Reporters Without Borders (RWB) has released its annual ranking of countries where the press can do its work without threats or intimidation. The United States has tumbled to the 53rd position — a spot it shares with Croatia, Tonga, and Botswana.
The United States (53rd) has fallen nine places since last year, after being in 17th position in the first year of the Index, in 2002. Relations between the media and the Bush administration sharply deteriorated after the president used the pretext of "national security" to regard as suspicious any journalist who questioned his "war on terrorism." The zeal of federal courts which, unlike those in 33 US states, refuse to recognise the media’s right not to reveal its sources, even threatens journalists whose investigations have no connection at all with terrorism.
Freelance journalist and blogger Josh Wolf was imprisoned when he refused to hand over his video archives. Sudanese cameraman Sami al-Haj, who works for the pan-Arab broadcaster Al-Jazeera, has been held without trial since June 2002 at the US military base at Guantanamo, and Associated Press photographer Bilal Hussein has been held by US authorities in Iraq since April this year.

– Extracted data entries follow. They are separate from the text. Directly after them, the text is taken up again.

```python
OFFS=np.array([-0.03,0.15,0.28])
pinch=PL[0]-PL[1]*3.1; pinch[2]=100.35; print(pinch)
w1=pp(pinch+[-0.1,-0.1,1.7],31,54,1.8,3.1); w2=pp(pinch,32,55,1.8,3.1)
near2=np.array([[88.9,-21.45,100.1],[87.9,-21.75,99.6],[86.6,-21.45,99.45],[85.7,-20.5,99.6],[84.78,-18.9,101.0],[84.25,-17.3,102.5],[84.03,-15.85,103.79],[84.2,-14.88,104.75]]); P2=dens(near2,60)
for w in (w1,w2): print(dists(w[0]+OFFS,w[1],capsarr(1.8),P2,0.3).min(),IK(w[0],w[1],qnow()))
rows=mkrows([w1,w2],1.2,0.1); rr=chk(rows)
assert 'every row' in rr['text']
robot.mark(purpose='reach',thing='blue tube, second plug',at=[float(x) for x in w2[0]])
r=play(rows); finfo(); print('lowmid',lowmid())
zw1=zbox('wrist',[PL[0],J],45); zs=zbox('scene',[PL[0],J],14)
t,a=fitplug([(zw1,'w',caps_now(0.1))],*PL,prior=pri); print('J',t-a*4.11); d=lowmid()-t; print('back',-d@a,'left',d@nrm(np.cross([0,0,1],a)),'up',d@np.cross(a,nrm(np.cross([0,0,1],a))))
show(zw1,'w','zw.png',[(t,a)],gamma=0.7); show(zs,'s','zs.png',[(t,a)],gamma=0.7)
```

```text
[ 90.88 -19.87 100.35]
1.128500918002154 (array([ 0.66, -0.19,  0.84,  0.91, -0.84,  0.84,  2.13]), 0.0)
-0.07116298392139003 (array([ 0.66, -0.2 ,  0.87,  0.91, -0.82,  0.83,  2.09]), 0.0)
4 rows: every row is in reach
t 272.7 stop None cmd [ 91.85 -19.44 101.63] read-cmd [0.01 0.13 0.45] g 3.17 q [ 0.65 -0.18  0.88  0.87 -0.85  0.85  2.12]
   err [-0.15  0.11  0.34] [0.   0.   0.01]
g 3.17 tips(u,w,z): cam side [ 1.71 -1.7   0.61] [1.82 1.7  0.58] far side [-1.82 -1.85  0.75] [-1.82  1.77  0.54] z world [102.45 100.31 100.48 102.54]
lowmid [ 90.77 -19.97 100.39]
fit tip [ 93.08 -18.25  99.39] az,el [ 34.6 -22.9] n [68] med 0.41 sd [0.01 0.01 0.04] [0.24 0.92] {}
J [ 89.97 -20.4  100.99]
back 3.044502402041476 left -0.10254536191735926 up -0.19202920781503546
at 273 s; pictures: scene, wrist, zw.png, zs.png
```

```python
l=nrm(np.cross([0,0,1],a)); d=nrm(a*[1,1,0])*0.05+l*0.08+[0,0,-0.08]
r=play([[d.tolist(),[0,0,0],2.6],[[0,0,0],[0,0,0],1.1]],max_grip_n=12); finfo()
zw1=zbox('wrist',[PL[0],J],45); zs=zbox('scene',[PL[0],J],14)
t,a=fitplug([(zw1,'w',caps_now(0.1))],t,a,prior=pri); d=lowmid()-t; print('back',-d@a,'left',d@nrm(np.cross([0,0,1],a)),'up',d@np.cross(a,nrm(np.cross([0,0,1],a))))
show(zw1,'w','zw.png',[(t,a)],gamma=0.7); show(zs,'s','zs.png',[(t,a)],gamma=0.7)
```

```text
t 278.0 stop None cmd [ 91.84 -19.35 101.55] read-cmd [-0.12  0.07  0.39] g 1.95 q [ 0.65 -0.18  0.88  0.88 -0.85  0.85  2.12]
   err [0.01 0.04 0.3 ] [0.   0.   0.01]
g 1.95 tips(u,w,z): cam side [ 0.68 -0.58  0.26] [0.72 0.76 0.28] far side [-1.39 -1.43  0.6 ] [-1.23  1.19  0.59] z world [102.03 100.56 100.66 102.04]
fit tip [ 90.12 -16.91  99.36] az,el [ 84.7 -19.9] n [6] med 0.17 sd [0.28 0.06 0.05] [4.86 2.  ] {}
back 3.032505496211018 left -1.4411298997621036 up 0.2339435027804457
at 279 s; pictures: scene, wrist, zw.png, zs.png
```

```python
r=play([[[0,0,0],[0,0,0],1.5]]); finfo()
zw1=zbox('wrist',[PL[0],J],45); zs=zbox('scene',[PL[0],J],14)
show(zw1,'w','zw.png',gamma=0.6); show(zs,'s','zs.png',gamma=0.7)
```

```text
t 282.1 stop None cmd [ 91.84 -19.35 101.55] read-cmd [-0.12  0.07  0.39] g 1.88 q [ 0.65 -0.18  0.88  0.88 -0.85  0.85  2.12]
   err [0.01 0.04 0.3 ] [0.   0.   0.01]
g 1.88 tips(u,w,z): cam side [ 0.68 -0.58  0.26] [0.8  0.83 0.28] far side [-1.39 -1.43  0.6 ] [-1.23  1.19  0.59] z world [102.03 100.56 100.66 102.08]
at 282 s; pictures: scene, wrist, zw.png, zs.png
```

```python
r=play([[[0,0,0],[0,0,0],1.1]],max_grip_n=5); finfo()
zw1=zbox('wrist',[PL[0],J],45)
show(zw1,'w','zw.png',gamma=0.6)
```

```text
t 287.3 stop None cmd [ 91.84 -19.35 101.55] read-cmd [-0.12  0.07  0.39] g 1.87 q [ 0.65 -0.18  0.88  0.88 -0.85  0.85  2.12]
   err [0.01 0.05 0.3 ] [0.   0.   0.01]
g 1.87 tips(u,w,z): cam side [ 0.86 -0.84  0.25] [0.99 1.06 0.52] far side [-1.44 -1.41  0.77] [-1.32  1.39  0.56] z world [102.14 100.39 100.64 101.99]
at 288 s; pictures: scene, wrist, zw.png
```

The rankings aren't just influenced by overzealous governments, as Denmark's dramatic fall from a shared first place shows:
Denmark (19th) dropped from joint first place because of serious threats [by Muslims] against the authors of the Mohammed cartoons published there in autumn 2005. For the first time in recent years in a country that is very observant of civil liberties, journalists had to have police protection due to threats against them because of their work.
Northern Europe has the world's freest press, says RWB,
...with no recorded censorship, threats, intimidation or physical reprisals in Finland, Ireland, Iceland and the Netherlands.


I can't believe any statistic that says England is more free than us. Bull. Shit.